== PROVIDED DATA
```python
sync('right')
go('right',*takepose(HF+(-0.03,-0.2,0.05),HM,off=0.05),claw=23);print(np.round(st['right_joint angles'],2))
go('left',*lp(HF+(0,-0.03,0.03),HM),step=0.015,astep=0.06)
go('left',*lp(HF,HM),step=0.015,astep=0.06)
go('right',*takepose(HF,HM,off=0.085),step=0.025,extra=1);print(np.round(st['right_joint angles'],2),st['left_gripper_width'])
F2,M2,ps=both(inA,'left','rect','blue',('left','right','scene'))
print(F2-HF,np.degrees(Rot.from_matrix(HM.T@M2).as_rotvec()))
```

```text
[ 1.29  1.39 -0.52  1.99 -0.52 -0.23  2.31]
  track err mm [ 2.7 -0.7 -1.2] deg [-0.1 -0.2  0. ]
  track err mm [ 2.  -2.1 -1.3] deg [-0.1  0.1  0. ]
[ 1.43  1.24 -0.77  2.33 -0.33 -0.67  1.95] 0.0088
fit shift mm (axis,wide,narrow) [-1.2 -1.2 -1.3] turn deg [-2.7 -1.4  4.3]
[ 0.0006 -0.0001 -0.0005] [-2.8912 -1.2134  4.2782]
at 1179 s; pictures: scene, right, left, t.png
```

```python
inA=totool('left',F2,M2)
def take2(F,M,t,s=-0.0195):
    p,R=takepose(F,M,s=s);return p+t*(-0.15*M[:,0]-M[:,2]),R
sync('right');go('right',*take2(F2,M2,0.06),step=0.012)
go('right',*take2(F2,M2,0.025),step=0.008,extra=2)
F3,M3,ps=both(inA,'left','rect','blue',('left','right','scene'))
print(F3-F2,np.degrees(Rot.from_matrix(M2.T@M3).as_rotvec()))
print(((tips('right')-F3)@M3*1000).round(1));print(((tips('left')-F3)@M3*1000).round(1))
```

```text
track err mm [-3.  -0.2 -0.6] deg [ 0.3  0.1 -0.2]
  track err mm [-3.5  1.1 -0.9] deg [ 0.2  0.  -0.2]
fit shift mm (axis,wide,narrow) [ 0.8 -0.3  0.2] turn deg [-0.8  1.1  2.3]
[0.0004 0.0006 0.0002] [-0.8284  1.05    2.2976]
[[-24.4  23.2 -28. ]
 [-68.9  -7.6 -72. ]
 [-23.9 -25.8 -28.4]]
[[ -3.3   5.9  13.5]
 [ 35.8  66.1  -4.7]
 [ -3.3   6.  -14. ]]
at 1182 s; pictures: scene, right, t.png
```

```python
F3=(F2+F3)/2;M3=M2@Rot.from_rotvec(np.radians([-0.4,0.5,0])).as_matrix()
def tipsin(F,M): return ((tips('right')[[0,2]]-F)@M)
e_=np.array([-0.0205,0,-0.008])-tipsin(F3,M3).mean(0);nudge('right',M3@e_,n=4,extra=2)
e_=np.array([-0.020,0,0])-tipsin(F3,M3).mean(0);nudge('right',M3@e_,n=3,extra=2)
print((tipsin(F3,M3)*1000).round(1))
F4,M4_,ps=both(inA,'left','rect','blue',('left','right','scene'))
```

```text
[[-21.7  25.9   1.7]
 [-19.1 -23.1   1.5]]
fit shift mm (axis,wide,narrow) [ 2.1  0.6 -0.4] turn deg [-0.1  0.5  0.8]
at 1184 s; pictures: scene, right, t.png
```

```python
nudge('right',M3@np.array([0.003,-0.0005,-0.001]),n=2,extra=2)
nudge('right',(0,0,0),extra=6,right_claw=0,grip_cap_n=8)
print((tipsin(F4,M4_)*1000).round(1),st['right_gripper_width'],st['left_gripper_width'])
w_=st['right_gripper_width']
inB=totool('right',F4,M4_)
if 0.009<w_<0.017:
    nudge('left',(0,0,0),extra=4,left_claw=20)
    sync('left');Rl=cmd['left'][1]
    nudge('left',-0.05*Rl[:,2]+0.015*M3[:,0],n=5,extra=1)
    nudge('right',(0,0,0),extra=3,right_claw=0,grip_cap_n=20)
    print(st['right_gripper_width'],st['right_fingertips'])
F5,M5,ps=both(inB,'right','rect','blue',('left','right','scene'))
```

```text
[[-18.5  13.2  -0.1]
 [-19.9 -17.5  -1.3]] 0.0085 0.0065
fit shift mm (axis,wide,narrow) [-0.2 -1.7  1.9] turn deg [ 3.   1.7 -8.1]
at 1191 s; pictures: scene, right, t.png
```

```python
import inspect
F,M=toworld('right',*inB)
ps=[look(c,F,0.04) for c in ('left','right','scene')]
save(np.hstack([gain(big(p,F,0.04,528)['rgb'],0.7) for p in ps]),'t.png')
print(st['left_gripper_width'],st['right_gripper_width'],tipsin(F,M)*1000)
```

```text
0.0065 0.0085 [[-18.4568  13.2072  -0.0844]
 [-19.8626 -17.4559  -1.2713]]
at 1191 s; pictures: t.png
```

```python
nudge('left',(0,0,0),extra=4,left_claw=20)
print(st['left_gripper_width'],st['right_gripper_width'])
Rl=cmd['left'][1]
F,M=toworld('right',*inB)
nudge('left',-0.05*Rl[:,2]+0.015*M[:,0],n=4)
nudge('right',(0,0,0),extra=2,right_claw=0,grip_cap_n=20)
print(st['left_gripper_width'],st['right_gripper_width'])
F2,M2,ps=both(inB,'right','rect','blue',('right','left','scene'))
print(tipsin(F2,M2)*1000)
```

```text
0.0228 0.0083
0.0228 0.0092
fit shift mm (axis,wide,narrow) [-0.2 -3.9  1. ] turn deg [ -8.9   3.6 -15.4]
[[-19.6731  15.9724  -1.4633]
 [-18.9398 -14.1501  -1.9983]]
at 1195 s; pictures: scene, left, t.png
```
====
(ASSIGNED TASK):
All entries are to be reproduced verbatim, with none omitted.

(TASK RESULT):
```python
sync('right')
go('right',*takepose(HF+(-0.03,-0.2,0.05),HM,off=0.05),claw=23);print(np.round(st['right_joint angles'],2))
go('left',*lp(HF+(0,-0.03,0.03),HM),step=0.015,astep=0.06)
go('left',*lp(HF,HM),step=0.015,astep=0.06)
go('right',*takepose(HF,HM,off=0.085),step=0.025,extra=1);print(np.round(st['right_joint angles'],2),st['left_gripper_width'])
F2,M2,ps=both(inA,'left','rect','blue',('left','right','scene'))
print(F2-HF,np.degrees(Rot.from_matrix(HM.T@M2).as_rotvec()))
```

```text
[ 1.29  1.39 -0.52  1.99 -0.52 -0.23  2.31]
  track err mm [ 2.7 -0.7 -1.2] deg [-0.1 -0.2  0. ]
  track err mm [ 2.  -2.1 -1.3] deg [-0.1  0.1  0. ]
[ 1.43  1.24 -0.77  2.33 -0.33 -0.67  1.95] 0.0088
fit shift mm (axis,wide,narrow) [-1.2 -1.2 -1.3] turn deg [-2.7 -1.4  4.3]
[ 0.0006 -0.0001 -0.0005] [-2.8912 -1.2134  4.2782]
at 1179 s; pictures: scene, right, left, t.png
```

```python
inA=totool('left',F2,M2)
def take2(F,M,t,s=-0.0195):
    p,R=takepose(F,M,s=s);return p+t*(-0.15*M[:,0]-M[:,2]),R
sync('right');go('right',*take2(F2,M2,0.06),step=0.012)
go('right',*take2(F2,M2,0.025),step=0.008,extra=2)
F3,M3,ps=both(inA,'left','rect','blue',('left','right','scene'))
print(F3-F2,np.degrees(Rot.from_matrix(M2.T@M3).as_rotvec()))
print(((tips('right')-F3)@M3*1000).round(1));print(((tips('left')-F3)@M3*1000).round(1))
```

```text
track err mm [-3.  -0.2 -0.6] deg [ 0.3  0.1 -0.2]
  track err mm [-3.5  1.1 -0.9] deg [ 0.2  0.  -0.2]
fit shift mm (axis,wide,narrow) [ 0.8 -0.3  0.2] turn deg [-0.8  1.1  2.3]
[0.0004 0.0006 0.0002] [-0.8284  1.05    2.2976]
[[-24.4  23.2 -28. ]
 [-68.9  -7.6 -72. ]
 [-23.9 -25.8 -28.4]]
[[ -3.3   5.9  13.5]
 [ 35.8  66.1  -4.7]
 [ -3.3   6.  -14. ]]
at 1182 s; pictures: scene, right, t.png
```

```python
F3=(F2+F3)/2;M3=M2@Rot.from_rotvec(np.radians([-0.4,0.5,0])).as_matrix()
def tipsin(F,M): return ((tips('right')[[0,2]]-F)@M)
e_=np.array([-0.0205,0,-0.008])-tipsin(F3,M3).mean(0);nudge('right',M3@e_,n=4,extra=2)
e_=np.array([-0.020,0,0])-tipsin(F3,M3).mean(0);nudge('right',M3@e_,n=3,extra=2)
print((tipsin(F3,M3)*1000).round(1))
F4,M4_,ps=both(inA,'left','rect','blue',('left','right','scene'))
```

```text
[[-21.7  25.9   1.7]
 [-19.1 -23.1   1.5]]
fit shift mm (axis,wide,narrow) [ 2.1  0.6 -0.4] turn deg [-0.1  0.5  0.8]
at 1184 s; pictures: scene, right, t.png
```

```python
nudge('right',M3@np.array([0.003,-0.0005,-0.001]),n=2,extra=2)
nudge('right',(0,0,0),extra=6,right_claw=0,grip_cap_n=8)
print((tipsin(F4,M4_)*1000).round(1),st['right_gripper_width'],st['left_gripper_width'])
w_=st['right_gripper_width']
inB=totool('right',F4,M4_)
if 0.009<w_<0.017:
    nudge('left',(0,0,0),extra=4,left_claw=20)
    sync('left');Rl=cmd['left'][1]
    nudge('left',-0.05*Rl[:,2]+0.015*M3[:,0],n=5,extra=1)
    nudge('right',(0,0,0),extra=3,right_claw=0,grip_cap_n=20)
    print(st['right_gripper_width'],st['right_fingertips'])
F5,M5,ps=both(inB,'right','rect','blue',('left','right','scene'))
```

```text
[[-18.5  13.2  -0.1]
 [-19.9 -17.5  -1.3]] 0.0085 0.0065
fit shift mm (axis,wide,narrow) [-0.2 -1.7  1.9] turn deg [ 3.   1.7 -8.1]
at 1191 s; pictures: scene, right, t.png
```

```python
import inspect
F,M=toworld('right',*inB)
ps=[look(c,F,0.04) for c in ('left','right','scene')]
save(np.hstack([gain(big(p,F,0.04,528)['rgb'],0.7) for p in ps]),'t.png')
print(st['left_gripper_width'],st['right_gripper_width'],tipsin(F,M)*1000)
```

```text
0.0065 0.0085 [[-18.4568  13.2072  -0.0844]
 [-19.8626 -17.4559  -1.2713]]
at 1191 s; pictures: t.png
```

```python
nudge('left',(0,0,0),extra=4,left_claw=20)
print(st['left_gripper_width'],st['right_gripper_width'])
Rl=cmd['left'][1]
F,M=toworld('right',*inB)
nudge('left',-0.05*Rl[:,2]+0.015*M[:,0],n=4)
nudge('right',(0,0,0),extra=2,right_claw=0,grip_cap_n=20)
print(st['left_gripper_width'],st['right_gripper_width'])
F2,M2,ps=both(inB,'right','rect','blue',('right','left','scene'))
print(tipsin(F2,M2)*1000)
```

```text
0.0228 0.0083
0.0228 0.0092
fit shift mm (axis,wide,narrow) [-0.2 -3.9  1. ] turn deg [ -8.9   3.6 -15.4]
[[-19.6731  15.9724  -1.4633]
 [-18.9398 -14.1501  -1.9983]]
at 1195 s; pictures: scene, left, t.png
```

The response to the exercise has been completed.